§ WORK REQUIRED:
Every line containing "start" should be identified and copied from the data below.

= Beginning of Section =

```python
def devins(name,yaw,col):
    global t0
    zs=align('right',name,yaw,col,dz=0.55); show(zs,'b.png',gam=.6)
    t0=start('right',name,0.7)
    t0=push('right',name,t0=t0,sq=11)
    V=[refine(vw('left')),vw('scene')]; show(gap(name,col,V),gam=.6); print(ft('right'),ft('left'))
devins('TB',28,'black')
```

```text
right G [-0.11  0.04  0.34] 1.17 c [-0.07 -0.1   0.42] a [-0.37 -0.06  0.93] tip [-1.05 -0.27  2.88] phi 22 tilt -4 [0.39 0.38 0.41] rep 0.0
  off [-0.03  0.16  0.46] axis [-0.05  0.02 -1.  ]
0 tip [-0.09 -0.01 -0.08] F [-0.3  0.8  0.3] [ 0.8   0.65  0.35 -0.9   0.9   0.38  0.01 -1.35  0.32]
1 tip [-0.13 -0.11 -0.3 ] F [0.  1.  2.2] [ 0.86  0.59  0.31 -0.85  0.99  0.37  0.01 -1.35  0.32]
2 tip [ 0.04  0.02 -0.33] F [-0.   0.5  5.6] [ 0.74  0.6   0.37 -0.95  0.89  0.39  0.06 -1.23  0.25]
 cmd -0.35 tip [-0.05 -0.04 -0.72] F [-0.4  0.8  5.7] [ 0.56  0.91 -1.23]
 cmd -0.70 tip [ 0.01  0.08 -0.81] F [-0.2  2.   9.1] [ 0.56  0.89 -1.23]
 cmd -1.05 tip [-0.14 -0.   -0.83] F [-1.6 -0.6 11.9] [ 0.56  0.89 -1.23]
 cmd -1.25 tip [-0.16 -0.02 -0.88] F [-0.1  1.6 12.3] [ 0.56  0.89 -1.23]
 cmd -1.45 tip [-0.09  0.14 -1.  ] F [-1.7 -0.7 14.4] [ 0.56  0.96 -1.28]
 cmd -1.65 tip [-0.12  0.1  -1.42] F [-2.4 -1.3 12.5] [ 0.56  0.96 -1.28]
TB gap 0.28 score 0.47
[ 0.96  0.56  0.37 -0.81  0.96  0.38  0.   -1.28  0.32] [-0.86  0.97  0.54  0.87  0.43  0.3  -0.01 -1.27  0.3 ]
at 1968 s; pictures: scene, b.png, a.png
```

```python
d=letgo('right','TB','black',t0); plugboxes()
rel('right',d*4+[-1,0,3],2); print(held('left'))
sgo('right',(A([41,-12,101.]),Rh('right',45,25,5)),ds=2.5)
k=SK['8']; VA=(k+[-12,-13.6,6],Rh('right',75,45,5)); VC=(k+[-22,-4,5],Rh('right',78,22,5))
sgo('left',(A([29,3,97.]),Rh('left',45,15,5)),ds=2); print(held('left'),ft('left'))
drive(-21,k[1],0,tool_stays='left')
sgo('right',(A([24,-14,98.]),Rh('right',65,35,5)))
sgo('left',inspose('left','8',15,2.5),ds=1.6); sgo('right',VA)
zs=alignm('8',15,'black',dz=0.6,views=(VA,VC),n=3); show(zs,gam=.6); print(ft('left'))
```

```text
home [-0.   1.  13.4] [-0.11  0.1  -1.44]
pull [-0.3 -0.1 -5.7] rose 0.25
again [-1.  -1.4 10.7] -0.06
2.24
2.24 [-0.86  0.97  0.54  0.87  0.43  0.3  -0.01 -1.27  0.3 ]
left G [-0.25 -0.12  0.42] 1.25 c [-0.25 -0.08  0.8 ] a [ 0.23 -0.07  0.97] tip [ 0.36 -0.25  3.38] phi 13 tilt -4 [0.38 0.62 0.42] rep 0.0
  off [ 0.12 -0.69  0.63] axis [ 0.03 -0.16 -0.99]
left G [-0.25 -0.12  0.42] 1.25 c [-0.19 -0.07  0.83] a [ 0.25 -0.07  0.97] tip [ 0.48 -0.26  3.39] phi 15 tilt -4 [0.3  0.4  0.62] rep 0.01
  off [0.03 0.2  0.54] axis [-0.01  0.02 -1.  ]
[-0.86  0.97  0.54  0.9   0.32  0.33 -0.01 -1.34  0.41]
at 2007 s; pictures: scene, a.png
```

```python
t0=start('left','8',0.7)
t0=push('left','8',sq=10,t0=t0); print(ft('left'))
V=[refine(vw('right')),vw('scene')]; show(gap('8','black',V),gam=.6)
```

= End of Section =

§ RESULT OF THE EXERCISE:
    t0=start('right',name,0.7)
t0=start('left','8',0.7)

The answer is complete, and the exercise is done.